The increased number of haematogones have been reported in the bone marrow of children recovering from chemotherapy, regenerating marrow of treated ALL, after autologous bone marrow transplantation in acute myeloid leukaemia, aplastic conditions, other forms of bone marrow injury, infections like Cytomegalovirus, HIV and immune thrombocytopenia disorders. They pose diagnostic dilemma and potentially can be mistaken for residual disease because of their morphological similarities to neoplastic lymphoblasts. On morphology, haematogones vary in shape from 10 to 20 μ in diameter with round or oval nucleus with condensed but homogeneous chromatin. Nucleoli are absent or small and indistinct. Cytoplasm is generally scant but when present, is moderately to deeply basophilic and devoid of inclusions, granules, or vacuoles. On immunophenotyping, the leukaemic blasts are deprived of normal maturation pattern and show different pattern of antigen pattern as overexpression, underexpression and asynchronous expression [4]. The earliest B-lineage precursors express TdT, CD34, CD38, CD19, strong CD10 and dim CD22 while they lack CD20 expression (stage 1). In next stage there is loss of expression of TdT and CD34 completely and CD10 partially and up-regulation of CD20 (stage 2). Stage 3 haematogones show a progressive expression of CD20 and surface immunoglobulin light chains. Lastly CD10 is down-regulated completely, CD38 partially, and CD22 upgraded to high intensity in mature B-lymphocytes [5,6]. CD45 expression progressively increases during maturation from stage 1 to stage 3 haematogones. Neoplastic lymphoblasts may exhibit one or more aberrancies relative to normal B-lymphocyte precursors such as uniform expression of TdT and CD34; negative or under-expression of CD45, CD20, HLA-DR, and CD38; overexpression of CD10; an abnormal spectrum of CD22; and co-expression of CD34 and CD20 [6]. CD58 expression decreases as B cells mature in the bone marrow and its overexpression can be used to differentiate normal precursor B cells from precursor B-ALL blasts [7,8]. Haematogones (>5%) have now also been seen to be associated with good prognosis and increased survival rates in case of post chemotherapy or post engraftment leukaemias [9]. Most recent studies indicate a haematogones percentage of > 0.1% in bone marrow after induction phase of chemotherapy to be associated with a decreased risk of relapse and survival in cases of acute myeloid leukaemias [10].

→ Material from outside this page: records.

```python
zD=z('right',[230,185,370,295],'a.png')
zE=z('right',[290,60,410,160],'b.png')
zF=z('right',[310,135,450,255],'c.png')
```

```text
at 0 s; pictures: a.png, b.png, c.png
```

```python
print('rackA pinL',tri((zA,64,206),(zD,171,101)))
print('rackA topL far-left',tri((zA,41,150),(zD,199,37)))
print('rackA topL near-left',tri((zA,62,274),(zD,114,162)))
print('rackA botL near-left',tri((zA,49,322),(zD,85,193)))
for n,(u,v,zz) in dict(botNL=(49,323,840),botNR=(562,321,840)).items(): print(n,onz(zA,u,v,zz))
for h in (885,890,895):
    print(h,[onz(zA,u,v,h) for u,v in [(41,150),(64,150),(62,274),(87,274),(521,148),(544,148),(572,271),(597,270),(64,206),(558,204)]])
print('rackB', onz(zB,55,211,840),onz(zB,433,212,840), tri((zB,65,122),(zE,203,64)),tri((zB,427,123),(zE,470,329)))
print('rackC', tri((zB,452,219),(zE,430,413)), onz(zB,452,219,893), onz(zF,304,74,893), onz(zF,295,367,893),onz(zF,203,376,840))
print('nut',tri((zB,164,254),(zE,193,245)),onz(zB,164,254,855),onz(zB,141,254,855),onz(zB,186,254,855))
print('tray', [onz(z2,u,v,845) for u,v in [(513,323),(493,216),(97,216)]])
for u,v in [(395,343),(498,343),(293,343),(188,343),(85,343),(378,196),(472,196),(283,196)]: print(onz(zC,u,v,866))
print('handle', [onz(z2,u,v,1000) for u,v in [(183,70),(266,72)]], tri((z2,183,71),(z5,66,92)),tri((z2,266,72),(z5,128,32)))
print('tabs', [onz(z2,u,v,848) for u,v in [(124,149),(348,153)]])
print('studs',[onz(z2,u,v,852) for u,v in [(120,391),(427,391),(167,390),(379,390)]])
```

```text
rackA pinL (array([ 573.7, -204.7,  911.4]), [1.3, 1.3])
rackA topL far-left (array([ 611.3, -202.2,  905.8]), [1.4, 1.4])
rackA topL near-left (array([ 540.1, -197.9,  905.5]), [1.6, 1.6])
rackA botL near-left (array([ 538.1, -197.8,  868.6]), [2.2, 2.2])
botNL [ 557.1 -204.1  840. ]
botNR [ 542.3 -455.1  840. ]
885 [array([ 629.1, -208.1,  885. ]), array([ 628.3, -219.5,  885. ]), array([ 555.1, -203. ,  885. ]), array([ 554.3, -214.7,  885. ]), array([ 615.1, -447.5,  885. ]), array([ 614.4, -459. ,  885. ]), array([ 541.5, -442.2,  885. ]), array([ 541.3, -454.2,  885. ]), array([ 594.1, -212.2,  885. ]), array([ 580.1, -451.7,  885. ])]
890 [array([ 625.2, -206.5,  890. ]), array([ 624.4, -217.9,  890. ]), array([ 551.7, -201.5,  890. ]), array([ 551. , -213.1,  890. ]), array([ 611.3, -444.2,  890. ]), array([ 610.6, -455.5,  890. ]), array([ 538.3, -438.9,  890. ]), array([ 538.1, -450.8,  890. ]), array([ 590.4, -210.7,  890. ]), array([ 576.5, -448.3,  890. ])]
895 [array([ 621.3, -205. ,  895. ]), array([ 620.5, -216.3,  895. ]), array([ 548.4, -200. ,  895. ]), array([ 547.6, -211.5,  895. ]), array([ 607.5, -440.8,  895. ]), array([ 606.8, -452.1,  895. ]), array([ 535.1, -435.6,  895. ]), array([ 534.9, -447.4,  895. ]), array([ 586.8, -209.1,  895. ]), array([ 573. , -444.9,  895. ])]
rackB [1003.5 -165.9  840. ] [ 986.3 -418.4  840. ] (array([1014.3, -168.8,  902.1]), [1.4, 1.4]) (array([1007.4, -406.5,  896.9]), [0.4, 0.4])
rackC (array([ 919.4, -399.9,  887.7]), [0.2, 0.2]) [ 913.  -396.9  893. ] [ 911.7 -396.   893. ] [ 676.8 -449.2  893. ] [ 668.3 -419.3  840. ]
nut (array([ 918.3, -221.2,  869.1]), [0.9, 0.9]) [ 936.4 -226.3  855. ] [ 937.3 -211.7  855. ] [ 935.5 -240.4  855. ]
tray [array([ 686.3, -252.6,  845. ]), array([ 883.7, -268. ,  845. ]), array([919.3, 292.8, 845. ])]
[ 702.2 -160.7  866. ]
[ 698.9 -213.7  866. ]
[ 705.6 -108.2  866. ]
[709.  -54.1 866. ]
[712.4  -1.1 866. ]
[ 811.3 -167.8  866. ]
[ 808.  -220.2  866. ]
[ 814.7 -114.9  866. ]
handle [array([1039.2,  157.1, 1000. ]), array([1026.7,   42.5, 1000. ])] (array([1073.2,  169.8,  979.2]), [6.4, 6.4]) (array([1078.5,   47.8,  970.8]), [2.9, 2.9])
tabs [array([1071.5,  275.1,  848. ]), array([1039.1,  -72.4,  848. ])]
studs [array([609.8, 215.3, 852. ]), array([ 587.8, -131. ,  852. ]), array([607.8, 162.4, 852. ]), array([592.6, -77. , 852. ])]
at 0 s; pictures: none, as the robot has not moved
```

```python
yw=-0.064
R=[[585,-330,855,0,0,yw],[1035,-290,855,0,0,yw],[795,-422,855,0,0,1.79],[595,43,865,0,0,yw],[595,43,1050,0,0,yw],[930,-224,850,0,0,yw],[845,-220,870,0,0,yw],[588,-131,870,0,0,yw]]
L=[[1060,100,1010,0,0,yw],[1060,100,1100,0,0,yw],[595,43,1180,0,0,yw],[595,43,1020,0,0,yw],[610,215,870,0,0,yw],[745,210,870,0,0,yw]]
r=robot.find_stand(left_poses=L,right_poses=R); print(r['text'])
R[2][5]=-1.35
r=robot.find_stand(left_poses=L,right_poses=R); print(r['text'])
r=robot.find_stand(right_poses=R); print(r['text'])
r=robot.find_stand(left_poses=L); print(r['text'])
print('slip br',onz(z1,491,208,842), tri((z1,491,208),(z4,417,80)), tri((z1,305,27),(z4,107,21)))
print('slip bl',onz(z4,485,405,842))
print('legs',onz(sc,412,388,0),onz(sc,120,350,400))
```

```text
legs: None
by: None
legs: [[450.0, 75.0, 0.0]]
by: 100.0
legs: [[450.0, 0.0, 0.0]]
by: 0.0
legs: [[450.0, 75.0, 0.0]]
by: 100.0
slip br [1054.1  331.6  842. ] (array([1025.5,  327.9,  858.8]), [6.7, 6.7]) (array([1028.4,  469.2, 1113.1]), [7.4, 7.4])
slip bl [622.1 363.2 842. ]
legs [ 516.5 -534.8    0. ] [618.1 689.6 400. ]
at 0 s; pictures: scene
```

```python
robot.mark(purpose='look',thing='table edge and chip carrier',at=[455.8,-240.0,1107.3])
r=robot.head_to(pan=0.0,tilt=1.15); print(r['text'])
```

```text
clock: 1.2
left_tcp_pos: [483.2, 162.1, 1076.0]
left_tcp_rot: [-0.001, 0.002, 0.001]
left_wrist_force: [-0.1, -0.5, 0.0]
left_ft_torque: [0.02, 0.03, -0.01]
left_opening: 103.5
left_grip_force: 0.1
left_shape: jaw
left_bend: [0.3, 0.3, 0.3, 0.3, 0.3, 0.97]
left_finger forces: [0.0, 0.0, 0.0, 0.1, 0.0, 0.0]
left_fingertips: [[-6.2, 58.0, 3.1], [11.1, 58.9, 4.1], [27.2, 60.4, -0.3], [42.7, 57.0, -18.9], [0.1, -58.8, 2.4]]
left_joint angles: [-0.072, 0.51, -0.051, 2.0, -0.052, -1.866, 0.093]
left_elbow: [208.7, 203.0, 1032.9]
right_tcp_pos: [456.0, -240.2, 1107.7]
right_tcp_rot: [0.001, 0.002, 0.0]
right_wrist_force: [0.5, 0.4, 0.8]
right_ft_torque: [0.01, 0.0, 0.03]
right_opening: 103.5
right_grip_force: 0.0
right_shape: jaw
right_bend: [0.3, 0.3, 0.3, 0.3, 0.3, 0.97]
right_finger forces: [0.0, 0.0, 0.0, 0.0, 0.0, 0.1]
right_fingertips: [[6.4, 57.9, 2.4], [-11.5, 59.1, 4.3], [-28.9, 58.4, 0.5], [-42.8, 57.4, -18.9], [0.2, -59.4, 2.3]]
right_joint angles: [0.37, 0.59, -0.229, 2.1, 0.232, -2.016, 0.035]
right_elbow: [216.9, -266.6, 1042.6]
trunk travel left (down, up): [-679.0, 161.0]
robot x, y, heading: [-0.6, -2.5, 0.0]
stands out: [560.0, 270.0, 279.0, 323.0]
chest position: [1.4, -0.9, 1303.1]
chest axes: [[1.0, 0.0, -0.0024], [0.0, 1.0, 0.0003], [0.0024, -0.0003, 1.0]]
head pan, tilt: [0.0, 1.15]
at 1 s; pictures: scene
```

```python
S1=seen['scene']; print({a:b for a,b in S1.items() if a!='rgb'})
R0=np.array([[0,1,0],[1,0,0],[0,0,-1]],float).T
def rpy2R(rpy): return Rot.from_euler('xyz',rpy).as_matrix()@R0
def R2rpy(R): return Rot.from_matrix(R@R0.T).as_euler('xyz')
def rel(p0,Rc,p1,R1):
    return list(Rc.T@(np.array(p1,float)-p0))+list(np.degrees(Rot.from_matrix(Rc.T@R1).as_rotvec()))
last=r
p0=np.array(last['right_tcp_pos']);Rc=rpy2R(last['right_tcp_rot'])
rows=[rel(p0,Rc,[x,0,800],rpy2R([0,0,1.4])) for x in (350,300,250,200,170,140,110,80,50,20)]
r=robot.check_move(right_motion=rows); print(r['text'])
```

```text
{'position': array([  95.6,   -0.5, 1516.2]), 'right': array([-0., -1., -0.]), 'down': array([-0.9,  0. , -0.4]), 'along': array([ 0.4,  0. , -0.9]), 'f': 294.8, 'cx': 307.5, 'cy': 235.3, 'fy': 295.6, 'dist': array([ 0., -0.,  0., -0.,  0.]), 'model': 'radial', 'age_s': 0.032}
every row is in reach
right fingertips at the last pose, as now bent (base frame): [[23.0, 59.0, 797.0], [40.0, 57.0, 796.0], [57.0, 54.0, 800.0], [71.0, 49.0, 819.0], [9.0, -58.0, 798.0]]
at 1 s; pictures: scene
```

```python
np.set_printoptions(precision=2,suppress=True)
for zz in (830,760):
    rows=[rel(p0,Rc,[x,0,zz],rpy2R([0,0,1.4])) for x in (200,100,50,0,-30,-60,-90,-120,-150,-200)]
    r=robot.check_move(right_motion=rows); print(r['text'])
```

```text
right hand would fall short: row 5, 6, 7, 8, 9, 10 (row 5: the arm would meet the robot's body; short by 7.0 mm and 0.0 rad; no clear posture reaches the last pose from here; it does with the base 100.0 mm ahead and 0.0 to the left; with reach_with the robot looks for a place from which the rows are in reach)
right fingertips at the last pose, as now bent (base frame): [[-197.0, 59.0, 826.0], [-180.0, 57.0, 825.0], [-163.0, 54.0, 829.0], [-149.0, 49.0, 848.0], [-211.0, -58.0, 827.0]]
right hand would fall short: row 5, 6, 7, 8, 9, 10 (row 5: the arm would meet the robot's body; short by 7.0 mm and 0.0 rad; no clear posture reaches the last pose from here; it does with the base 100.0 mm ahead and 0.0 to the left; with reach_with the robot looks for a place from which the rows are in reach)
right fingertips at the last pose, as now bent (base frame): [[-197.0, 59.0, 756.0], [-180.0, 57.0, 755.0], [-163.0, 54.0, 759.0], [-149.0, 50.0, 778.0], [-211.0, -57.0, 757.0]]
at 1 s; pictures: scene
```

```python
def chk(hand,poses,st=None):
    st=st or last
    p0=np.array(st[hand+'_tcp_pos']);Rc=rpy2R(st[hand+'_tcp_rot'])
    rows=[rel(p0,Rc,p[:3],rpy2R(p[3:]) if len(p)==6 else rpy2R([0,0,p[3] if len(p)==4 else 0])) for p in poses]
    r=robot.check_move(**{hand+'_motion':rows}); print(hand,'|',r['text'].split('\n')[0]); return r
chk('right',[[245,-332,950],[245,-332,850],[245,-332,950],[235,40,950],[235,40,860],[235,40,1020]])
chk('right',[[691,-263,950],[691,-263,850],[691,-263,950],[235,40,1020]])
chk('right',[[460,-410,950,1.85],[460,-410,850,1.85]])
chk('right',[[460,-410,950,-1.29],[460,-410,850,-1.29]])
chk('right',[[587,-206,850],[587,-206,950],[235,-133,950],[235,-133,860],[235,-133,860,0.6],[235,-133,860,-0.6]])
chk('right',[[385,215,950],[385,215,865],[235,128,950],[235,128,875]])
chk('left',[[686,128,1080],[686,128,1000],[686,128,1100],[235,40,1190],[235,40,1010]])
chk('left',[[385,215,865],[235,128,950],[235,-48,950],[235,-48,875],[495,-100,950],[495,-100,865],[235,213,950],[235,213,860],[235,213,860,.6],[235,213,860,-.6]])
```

The present case emphasizes the prognostic significance of percentage of haematogones in postchemotherapy patients of B-ALL. In our patient after the induction therapy, 22% haematogones were found and the patient is doing well after 16 months of follow up.

Distinction of benign haematogones from neoplastic lymphoblasts in cases of ALL is essential for disease management in cases of post chemotherapy or post marrow transplant and flow cytometry can reliably distinguish haematogones from residual lymphoblasts in almost all cases when optimal antibody combinations are used.

Conflict of interest: None declared

Funding: None.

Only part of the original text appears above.